In 2002, Dr. Brennan's new Professionalism was revealed to the world in the Annals of Internal Medicine ( see the above link). (OK, it wasn't just Brennan's,others played a role.)Physicians were admonished to work for the good of society and not just be concerned with the parochial concern for their own patients.

In 2006 Brennan and Berwick published the book, "New Rules". The operative word is "rules".

In an Article in 2007 (JAMA,Vol 208,#6,p 670) Drs J. Cohen, ,S. Cruess, and C. Davidson report their " discovery " that individual docs basically could not resolve the ethical dilemma posed by balancing their efforts for the patient's welfare with their duty to work for the good of the herd. ( see here for my comments on that article) What was needed was a "Medical Societal alliance" which could be made manifest through large vertically integrated organization such as something called an "Accountable care organization (ACO). Note, the old medical ethics had no major, crisis -level conflicts it was the New Ethics that posed the problem that the author purport to remedy with their nebulous alliance between collective abstractions.

Another article in JAMA in 2007 carried this theme further.

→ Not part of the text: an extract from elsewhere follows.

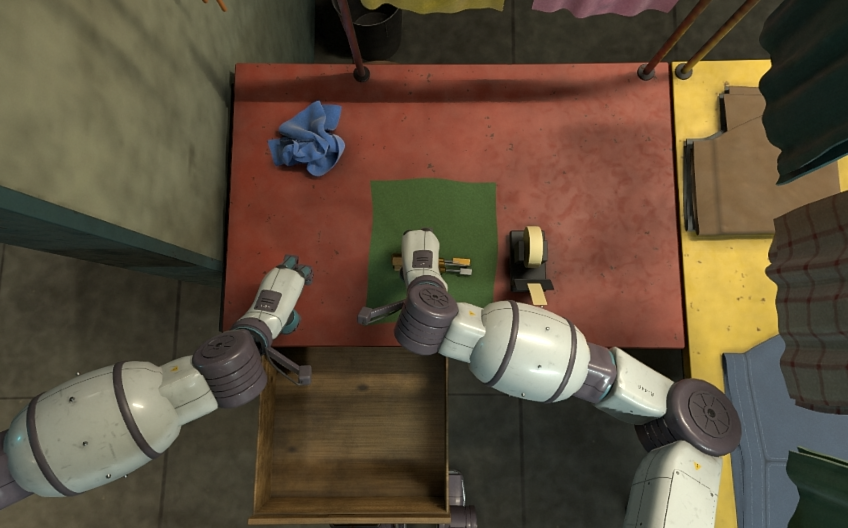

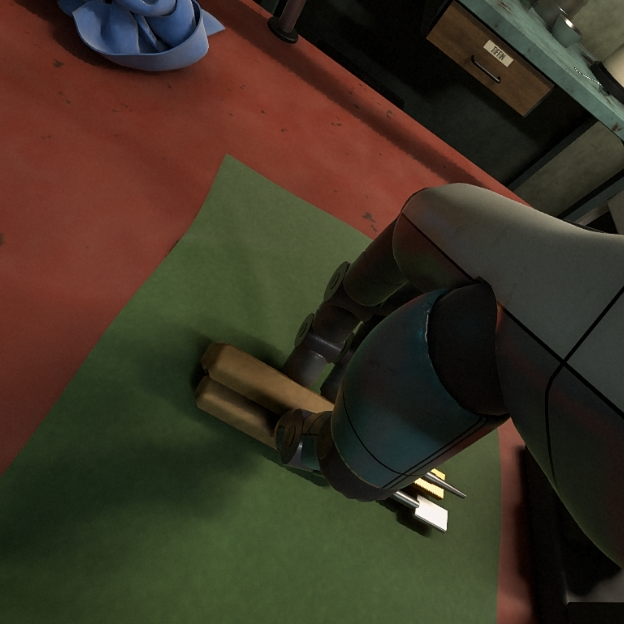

The article was written by the then President of the American College of Physicians, Dr. Christine K. Cassel and the then executive vice-president of Aetna Insurance, Dr. Brennan. (JAMA ,June 13, 2007, Vol 297, no. 22, p. 2518, "Managing Medical resources.Return to the Commons")

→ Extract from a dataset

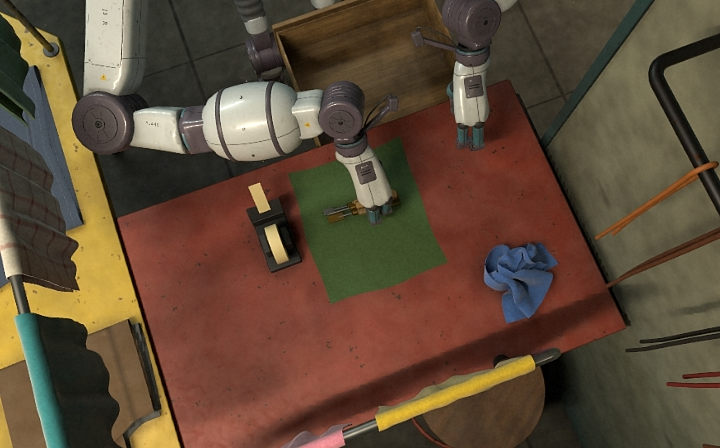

They speak of an abstract hypothetical " medical commons" and how the current emphasis by the physician on the welfare of the individual patient will spoil the commons much as the farmer who selfishly grazes his cattle on public land without regard for depleting the resource will destroy the resource.Physicians are implored to "reconstitute the medical commons" and think in terms of resource conservation and allocation so at the end the greatest medical good can be done for the greatest number of patients.They admit there is not currently such a commons. There never has been so I am unsure how a return is possible.

The medical commons figure of speech seems bizarre and lame.While a grassy knoll for the villager's sheep can be defined by a specific surveyor description, the "medical commons" is a extremely large amorphous array,the elements of which defy enumeration, and is every changing, with some elements growing ,others contracting and innovations cropping up constantly. Various entities own various elements of this array-society owns none.The skills,and knowledge of thousands of physicians are aggregated and then allocated as if somehow society own them.There is no easily defined entity called "medical resources". Rather,it is an amorphous abstraction.Further, to speak of allocation means some one or some elite group will be the "allocator in chief ". Decisions will not be made by thousands of individual physician-patient pairs, since those individual physician-patient pairs plans to spend money are the worse nightmare an officer of a health care insurance company could have. Is anyone surprised that an officer on a large medical insurance company would propose a plan to eliminate the pesky problem of physician-patient "dyads" scheming to spend the insurance company's money simply because the two agreed such expenditure would be in the patient's interest?

The old follow-the-money strategy continues to have explanatory power. but why would the leadership of the ACP take part in that philosophical sham?

1 comment:

HaynesBE said...

Thanks for the link...and great expansion on this very important topic.
I had no idea they actually referred to what they are attempting as a "medical commons." I have thought about how this is exactly what is happening, even in the way it is discussed. Health care resources are thought of as "national"--and this turning them into a commons brings with it all of the well known tragedies which accompany a commons of any significant size.

I have added links to 3 of your related posts an an update on my blog.

Thank you for alerting me to your excellent writing.